Gautier’s 1838 short story “One of Cleopatra’s Nights” also deals with obsessive love. Gautier describes Cleopatra as bored with her existence. She does enjoy throwing elaborate feasts and boating down the Nile River in her elegant ships, but she senses the need for new adventures to alleviate her boredom. Because of her reputation for great beauty, Cleopatra inspires passion even in men whom she has never met. Such a man is a commoner named Meiamoun. He risks his life to swim toward her boat. Gautier describes Cleopatra as capricious and cruel. She wants men to pay attention to her, but if any uninvited man dares to approach her, he is put to death. When Meiamoun is brought into her presence, she decides to toy with him. She spares his life temporarily and offers to throw an exquisite party in his honor. She mentions in passing, however, the he will exchange his life for one night of pleasure. Meiamoun does not believe that Cleopatra is serious, but it soon becomes clear to Gautier’s readers that her intention is to poison him the next morning. Gautier describes in great style the details of the orgy organized by Cleopatra for Meiamoun. He stresses repeatedly that the French language is not sufficient to express the luxuriousness of this feast. The narrator disparagingly compares the feast to an orgy, in which grotesque and thus culturally strange dances are performed by Cleopatra’s slaves. Through his narrator, Gautier distances himself from ancient Egyptian culture and portrays Cleopatra as a lascivious and rather sadistic person, who enjoys seeing Meiamoun enjoy ephemeral pleasures before she poisons him. When Marc Anthony enters and asks her why there is a dead man on the floor, she calmly answers that it is nothing more than an experiment designed to test the effectiveness of a newly created poison, which she planned to use on herself if Caesar Augustus tried to limit her freedom.
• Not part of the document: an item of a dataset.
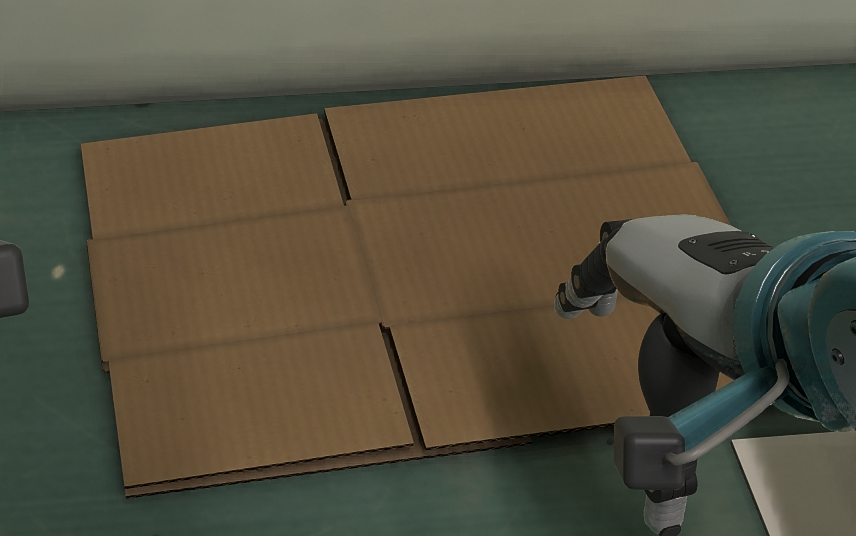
There are several levels of irony in the ending of this short story. Cleopatra seems to the reader an extremely unsympathetic character, who takes pleasure in misleading Meiamoun, but her reference to her suicide reminds us that she did, in fact, take her own life, albeit not with poison.
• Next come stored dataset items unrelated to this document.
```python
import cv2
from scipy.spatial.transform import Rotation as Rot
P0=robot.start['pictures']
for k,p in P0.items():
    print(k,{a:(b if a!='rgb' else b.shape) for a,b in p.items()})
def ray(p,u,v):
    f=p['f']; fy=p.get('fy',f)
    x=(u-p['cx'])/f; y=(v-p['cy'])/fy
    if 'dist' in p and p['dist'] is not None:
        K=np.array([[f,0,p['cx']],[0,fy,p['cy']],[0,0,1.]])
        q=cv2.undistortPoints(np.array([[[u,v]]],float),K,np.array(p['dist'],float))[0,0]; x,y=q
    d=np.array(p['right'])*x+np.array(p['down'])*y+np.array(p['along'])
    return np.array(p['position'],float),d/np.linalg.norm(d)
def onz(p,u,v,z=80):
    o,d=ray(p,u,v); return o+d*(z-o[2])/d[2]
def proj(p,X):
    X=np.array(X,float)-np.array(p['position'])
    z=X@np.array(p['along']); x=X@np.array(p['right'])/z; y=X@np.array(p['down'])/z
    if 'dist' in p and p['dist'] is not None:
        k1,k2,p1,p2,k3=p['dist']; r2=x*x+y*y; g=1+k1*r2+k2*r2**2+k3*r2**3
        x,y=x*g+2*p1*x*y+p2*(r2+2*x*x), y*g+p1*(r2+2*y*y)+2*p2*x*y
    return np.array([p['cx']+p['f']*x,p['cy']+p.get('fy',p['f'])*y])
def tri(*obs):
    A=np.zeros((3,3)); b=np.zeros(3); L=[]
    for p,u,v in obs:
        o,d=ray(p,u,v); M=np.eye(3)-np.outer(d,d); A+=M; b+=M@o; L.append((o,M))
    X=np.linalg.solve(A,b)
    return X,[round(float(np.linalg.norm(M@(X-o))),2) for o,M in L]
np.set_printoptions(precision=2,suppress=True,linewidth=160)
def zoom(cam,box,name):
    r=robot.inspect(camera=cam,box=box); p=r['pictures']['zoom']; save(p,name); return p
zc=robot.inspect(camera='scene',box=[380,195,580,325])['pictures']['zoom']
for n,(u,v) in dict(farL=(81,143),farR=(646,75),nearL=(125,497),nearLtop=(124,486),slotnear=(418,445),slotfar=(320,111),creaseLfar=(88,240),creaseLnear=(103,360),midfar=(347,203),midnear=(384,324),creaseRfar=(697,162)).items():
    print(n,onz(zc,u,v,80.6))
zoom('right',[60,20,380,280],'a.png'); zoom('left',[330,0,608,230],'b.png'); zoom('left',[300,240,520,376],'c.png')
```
Like “One of Cleopatra’s Nights,” Gautier’s 1844’s short story “King Candaules” also deals with an oriental theme. King Candaules married an exquisitely beautiful woman named Nyssia who refused to reveal anything other than her eyes in the presence of any man other than her husband. Nyssia explains very calmly to her husband that it is a tradition in her country for married women to be exceedingly modest. She is totally faithful to her marriage vows, and she hopes that her new husband will respect her wishes. King Candaules, however, views his wife as a sexual object, whose physical beauty he wants other men to admire as well. His desire is to discuss his wife’s physical beauty with another man. He orders a servant named Gyges to hide behind a wall in their bedroom, and Candaules cuts a small hole in the wall so that Gyges can observe the disrobing of Nyssia. The description of this scene is highly voyeuristic, and Gautier suggests that Gyges becomes sexually aroused as he views Nyssia’s naked body. Nyssia spots the small opening in the wall, and she feels defiled. She keeps quiet and plans her revenge. The very next day she calls Gyges into her apartment and gives him a choice. Either she will have Gyges killed, or he will kill Candaules. Gyges decides to save his own life, and he kills Candaules. Thanks to the efforts of Nyssia, the palace guards are persuaded to turn their allegiance to Gyges, who becomes the new king. “King Candaules” is a rather violent short story, but it does depict a powerful and resourceful woman who refuses to allow men to treat her as a sexual object.